Na ocasião, o diretor da ENI em Angola, João Maria da Silva, destacou o impacto social e ambiental do projeto, sublinhando que a iniciativa já beneficiou mais de um milhão de pessoas em seis províncias do país.

“Este resultado não é apenas um número. Ele reflecte um impacto tangível na vida quotidiana das comunidades, com menos exposição ao fumo dentro das casas, menor consumo de combustível e melhores condições de saúde, sobretudo para mulheres e crianças”, afirmou.

Segundo João Maria da Silva, o programa tem sido desenvolvido em parceria com os Salesianos Dom Bosco e a organização Médicos com África, apostando também na formação profissional, bolsas de estudo e atividades de sensibilização sobre nutrição e higiene.
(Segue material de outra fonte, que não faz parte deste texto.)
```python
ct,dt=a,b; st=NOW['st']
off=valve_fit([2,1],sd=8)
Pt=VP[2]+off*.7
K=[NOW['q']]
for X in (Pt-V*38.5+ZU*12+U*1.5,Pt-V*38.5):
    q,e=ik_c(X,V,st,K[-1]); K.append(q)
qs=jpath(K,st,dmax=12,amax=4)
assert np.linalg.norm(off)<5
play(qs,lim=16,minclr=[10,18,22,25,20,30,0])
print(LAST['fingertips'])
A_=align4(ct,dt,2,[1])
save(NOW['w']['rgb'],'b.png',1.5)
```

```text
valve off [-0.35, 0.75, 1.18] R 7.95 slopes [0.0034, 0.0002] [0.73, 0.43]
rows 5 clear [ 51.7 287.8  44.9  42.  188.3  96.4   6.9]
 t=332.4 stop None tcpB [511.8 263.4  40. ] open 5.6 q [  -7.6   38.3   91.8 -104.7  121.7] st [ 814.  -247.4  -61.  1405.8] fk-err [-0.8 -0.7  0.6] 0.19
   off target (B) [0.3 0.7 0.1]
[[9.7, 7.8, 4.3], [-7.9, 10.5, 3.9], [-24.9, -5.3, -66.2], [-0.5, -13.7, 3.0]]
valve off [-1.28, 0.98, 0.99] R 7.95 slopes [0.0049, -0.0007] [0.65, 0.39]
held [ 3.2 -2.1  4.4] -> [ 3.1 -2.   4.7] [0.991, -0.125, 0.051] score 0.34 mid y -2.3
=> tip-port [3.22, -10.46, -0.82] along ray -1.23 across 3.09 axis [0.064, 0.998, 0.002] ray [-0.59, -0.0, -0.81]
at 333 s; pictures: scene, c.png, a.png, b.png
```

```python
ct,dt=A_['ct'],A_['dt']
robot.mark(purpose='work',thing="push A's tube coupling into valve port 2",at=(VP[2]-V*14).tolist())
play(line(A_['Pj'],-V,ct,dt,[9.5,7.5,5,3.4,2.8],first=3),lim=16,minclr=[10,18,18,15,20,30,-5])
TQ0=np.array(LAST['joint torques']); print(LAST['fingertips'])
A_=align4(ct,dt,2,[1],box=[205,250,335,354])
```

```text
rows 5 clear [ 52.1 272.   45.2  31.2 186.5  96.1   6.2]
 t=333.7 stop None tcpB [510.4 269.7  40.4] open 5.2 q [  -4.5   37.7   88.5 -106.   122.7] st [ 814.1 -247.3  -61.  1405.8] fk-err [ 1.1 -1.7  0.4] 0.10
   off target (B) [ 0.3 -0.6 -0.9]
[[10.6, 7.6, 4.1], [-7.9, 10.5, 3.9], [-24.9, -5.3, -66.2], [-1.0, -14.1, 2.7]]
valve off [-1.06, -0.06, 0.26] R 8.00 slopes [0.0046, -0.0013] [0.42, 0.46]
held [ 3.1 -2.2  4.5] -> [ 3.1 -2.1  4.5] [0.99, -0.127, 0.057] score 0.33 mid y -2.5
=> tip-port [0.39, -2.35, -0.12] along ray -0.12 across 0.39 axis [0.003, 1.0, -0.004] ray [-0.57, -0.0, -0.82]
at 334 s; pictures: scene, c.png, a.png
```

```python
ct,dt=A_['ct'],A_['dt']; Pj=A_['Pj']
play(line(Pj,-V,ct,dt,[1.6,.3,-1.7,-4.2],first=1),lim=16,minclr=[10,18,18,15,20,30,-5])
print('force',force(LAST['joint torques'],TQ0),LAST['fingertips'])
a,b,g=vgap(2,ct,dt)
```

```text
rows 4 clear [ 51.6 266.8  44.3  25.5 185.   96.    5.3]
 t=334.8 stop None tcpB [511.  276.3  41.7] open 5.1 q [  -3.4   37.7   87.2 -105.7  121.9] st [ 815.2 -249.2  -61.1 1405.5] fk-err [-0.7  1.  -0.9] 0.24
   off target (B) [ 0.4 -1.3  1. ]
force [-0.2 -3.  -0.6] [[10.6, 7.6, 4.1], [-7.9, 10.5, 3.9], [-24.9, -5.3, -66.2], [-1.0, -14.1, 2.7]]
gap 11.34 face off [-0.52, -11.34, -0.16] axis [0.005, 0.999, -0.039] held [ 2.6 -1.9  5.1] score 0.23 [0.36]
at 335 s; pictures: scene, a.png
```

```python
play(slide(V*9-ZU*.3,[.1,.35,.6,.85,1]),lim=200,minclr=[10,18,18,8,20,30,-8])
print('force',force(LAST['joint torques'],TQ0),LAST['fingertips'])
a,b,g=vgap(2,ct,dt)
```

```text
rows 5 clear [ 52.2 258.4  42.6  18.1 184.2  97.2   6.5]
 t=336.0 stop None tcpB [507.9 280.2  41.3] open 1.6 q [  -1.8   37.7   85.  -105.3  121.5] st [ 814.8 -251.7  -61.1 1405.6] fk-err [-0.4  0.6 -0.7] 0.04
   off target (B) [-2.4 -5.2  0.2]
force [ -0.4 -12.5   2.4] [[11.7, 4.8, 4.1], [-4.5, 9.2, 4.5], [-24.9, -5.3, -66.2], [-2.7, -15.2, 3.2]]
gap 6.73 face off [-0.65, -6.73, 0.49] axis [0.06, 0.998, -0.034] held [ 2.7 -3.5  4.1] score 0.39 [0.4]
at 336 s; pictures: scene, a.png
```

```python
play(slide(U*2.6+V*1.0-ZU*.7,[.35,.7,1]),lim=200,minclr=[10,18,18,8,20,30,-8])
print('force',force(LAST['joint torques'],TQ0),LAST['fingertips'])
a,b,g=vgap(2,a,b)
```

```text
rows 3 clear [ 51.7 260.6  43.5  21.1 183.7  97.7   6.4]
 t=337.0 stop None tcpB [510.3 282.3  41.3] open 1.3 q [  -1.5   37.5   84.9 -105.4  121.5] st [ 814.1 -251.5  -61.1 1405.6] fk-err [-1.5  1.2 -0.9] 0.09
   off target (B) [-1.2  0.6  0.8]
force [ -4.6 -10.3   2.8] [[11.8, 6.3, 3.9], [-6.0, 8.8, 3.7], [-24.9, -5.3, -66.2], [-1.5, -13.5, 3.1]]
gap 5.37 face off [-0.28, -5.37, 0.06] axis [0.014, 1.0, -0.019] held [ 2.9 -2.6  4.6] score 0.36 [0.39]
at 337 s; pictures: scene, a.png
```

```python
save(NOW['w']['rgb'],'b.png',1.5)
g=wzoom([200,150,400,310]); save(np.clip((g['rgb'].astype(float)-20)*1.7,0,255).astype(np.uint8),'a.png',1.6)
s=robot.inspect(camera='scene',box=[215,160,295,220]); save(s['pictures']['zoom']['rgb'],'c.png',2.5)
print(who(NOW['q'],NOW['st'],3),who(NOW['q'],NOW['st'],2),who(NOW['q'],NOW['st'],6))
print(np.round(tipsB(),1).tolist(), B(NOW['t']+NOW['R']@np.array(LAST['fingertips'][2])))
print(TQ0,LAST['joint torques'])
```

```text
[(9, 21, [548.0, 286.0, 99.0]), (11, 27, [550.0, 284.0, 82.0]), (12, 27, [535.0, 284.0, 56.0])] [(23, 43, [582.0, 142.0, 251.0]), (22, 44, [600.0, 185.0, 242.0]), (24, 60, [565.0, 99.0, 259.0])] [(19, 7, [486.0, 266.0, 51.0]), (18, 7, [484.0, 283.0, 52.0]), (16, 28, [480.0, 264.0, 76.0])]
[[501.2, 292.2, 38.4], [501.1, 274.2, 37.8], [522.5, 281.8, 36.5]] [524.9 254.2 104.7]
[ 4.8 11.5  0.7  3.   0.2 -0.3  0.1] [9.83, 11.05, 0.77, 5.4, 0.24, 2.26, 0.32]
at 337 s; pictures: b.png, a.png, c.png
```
O responsável anunciou ainda que, com a entrada em funcionamento do novo centro, a capacidade de produção será mais do que triplicada, permitindo fabricar fogareiros mais eficientes e duradouros. A meta passa agora por alargar o programa para alcançar mais de 3,5 milhões de pessoas em várias províncias do país.

Além disso, a ENI revelou uma nova iniciativa na província do Moxico, desenvolvida em parceria com a empresa C4 Eco Solutions, focada na agricultura sustentável e na recuperação de ecossistemas degradados. O projeto deverá envolver cerca de 20 mil agricultores, restaurar 40 mil hectares de terra e criar até 700 empregos durante o pico das operações.

Também presente no evento, o ministro dos Recursos Minerais, Petróleo e Gás, Diamantino Azevedo, (@diamantinopedroazevedo84)elogiou a iniciativa e considerou que o projeto demonstra o compromisso da indústria petrolífera com a sustentabilidade.

“Este projecto tem várias dimensões. Mostra que a indústria petrolífera não está alheia às questões climáticas e que está empenhada em apoiar a formação técnico-profissional dos jovens e melhorar a qualidade de vida das populações rurais”, afirmou.

Por sua vez, o director dos Salesianos Dom Bosco, Máximo Herrera, classificou a inauguração como um momento histórico para a instituição.

“É um salto de qualidade. Hoje temos aquela que é, modestamente, a maior fábrica de fogareiros de Angola”, destacou.

Segundo Máximo Herrera, a unidade produz actualmente cerca de 14 mil fogareiros por mês, fabricados localmente por 70 jovens formados em soldadura. Os equipamentos são distribuídos gratuitamente a famílias que não utilizam gás, permitindo reduzir em cerca de 50% o consumo de lenha e carvão, contribuindo para a preservação ambiental e para a melhoria das condições de vida das comunidades.

Com esta nova fase, a ENI reforça a sua aposta em Angola, combinando energia limpa, formação profissional e desenvolvimento comunitário, numa estratégia que pretende gerar impacto social e ambiental duradouro.